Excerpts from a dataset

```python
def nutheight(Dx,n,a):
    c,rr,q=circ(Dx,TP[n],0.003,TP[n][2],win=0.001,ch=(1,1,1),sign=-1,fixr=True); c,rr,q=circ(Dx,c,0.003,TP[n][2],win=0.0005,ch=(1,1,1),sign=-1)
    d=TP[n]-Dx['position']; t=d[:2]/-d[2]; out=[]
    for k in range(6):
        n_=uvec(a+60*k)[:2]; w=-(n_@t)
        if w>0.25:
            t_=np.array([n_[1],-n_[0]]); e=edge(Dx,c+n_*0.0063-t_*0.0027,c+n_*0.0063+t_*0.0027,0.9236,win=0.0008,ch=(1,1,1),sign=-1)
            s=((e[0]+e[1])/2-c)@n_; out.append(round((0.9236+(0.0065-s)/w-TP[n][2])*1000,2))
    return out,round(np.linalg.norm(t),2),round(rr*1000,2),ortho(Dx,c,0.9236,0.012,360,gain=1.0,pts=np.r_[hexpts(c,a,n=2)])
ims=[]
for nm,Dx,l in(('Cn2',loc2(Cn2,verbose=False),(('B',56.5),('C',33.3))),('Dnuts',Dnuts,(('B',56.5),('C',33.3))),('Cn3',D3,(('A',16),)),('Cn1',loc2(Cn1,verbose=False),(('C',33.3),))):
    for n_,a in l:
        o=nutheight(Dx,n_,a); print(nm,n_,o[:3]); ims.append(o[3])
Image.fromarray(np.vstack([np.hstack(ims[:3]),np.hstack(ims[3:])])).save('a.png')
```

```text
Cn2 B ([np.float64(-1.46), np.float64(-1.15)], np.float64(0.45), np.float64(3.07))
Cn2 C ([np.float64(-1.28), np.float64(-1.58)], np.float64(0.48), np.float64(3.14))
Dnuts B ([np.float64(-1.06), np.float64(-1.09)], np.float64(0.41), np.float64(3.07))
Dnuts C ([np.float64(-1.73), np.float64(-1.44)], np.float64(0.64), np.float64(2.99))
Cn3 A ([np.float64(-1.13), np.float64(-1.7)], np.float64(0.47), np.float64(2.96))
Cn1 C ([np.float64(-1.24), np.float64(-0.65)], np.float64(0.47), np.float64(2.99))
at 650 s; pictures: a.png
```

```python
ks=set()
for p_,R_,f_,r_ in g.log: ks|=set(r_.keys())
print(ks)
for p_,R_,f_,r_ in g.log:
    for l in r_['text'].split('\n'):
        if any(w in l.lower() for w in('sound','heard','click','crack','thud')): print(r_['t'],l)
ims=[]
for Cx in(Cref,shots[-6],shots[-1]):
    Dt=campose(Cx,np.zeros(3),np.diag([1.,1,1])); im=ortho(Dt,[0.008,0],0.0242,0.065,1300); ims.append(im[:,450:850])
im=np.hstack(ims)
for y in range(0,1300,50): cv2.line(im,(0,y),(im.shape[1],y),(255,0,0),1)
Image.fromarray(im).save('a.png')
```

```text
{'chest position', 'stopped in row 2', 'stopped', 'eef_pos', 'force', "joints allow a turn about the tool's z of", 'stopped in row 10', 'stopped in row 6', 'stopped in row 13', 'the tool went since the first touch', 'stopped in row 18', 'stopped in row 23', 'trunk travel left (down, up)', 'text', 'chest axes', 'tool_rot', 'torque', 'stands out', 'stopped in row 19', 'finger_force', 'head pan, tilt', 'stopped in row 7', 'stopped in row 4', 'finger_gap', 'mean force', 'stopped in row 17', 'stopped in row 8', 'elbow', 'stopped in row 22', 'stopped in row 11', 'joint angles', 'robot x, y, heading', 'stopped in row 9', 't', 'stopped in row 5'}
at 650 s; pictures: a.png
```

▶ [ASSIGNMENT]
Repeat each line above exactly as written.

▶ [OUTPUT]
```python
def nutheight(Dx,n,a):
    c,rr,q=circ(Dx,TP[n],0.003,TP[n][2],win=0.001,ch=(1,1,1),sign=-1,fixr=True); c,rr,q=circ(Dx,c,0.003,TP[n][2],win=0.0005,ch=(1,1,1),sign=-1)
    d=TP[n]-Dx['position']; t=d[:2]/-d[2]; out=[]
    for k in range(6):
        n_=uvec(a+60*k)[:2]; w=-(n_@t)
        if w>0.25:
            t_=np.array([n_[1],-n_[0]]); e=edge(Dx,c+n_*0.0063-t_*0.0027,c+n_*0.0063+t_*0.0027,0.9236,win=0.0008,ch=(1,1,1),sign=-1)
            s=((e[0]+e[1])/2-c)@n_; out.append(round((0.9236+(0.0065-s)/w-TP[n][2])*1000,2))
    return out,round(np.linalg.norm(t),2),round(rr*1000,2),ortho(Dx,c,0.9236,0.012,360,gain=1.0,pts=np.r_[hexpts(c,a,n=2)])
ims=[]
for nm,Dx,l in(('Cn2',loc2(Cn2,verbose=False),(('B',56.5),('C',33.3))),('Dnuts',Dnuts,(('B',56.5),('C',33.3))),('Cn3',D3,(('A',16),)),('Cn1',loc2(Cn1,verbose=False),(('C',33.3),))):
    for n_,a in l:
        o=nutheight(Dx,n_,a); print(nm,n_,o[:3]); ims.append(o[3])
Image.fromarray(np.vstack([np.hstack(ims[:3]),np.hstack(ims[3:])])).save('a.png')
```

```text
Cn2 B ([np.float64(-1.46), np.float64(-1.15)], np.float64(0.45), np.float64(3.07))
Cn2 C ([np.float64(-1.28), np.float64(-1.58)], np.float64(0.48), np.float64(3.14))
Dnuts B ([np.float64(-1.06), np.float64(-1.09)], np.float64(0.41), np.float64(3.07))
Dnuts C ([np.float64(-1.73), np.float64(-1.44)], np.float64(0.64), np.float64(2.99))
Cn3 A ([np.float64(-1.13), np.float64(-1.7)], np.float64(0.47), np.float64(2.96))
Cn1 C ([np.float64(-1.24), np.float64(-0.65)], np.float64(0.47), np.float64(2.99))
at 650 s; pictures: a.png
```

```python
ks=set()
for p_,R_,f_,r_ in g.log: ks|=set(r_.keys())
print(ks)
for p_,R_,f_,r_ in g.log:
    for l in r_['text'].split('\n'):
        if any(w in l.lower() for w in('sound','heard','click','crack','thud')): print(r_['t'],l)
ims=[]
for Cx in(Cref,shots[-6],shots[-1]):
    Dt=campose(Cx,np.zeros(3),np.diag([1.,1,1])); im=ortho(Dt,[0.008,0],0.0242,0.065,1300); ims.append(im[:,450:850])
im=np.hstack(ims)
for y in range(0,1300,50): cv2.line(im,(0,y),(im.shape[1],y),(255,0,0),1)
Image.fromarray(im).save('a.png')
```

```text
{'chest position', 'stopped in row 2', 'stopped', 'eef_pos', 'force', "joints allow a turn about the tool's z of", 'stopped in row 10', 'stopped in row 6', 'stopped in row 13', 'the tool went since the first touch', 'stopped in row 18', 'stopped in row 23', 'trunk travel left (down, up)', 'text', 'chest axes', 'tool_rot', 'torque', 'stands out', 'stopped in row 19', 'finger_force', 'head pan, tilt', 'stopped in row 7', 'stopped in row 4', 'finger_gap', 'mean force', 'stopped in row 17', 'stopped in row 8', 'elbow', 'stopped in row 22', 'stopped in row 11', 'joint angles', 'robot x, y, heading', 'stopped in row 9', 't', 'stopped in row 5'}
at 650 s; pictures: a.png
```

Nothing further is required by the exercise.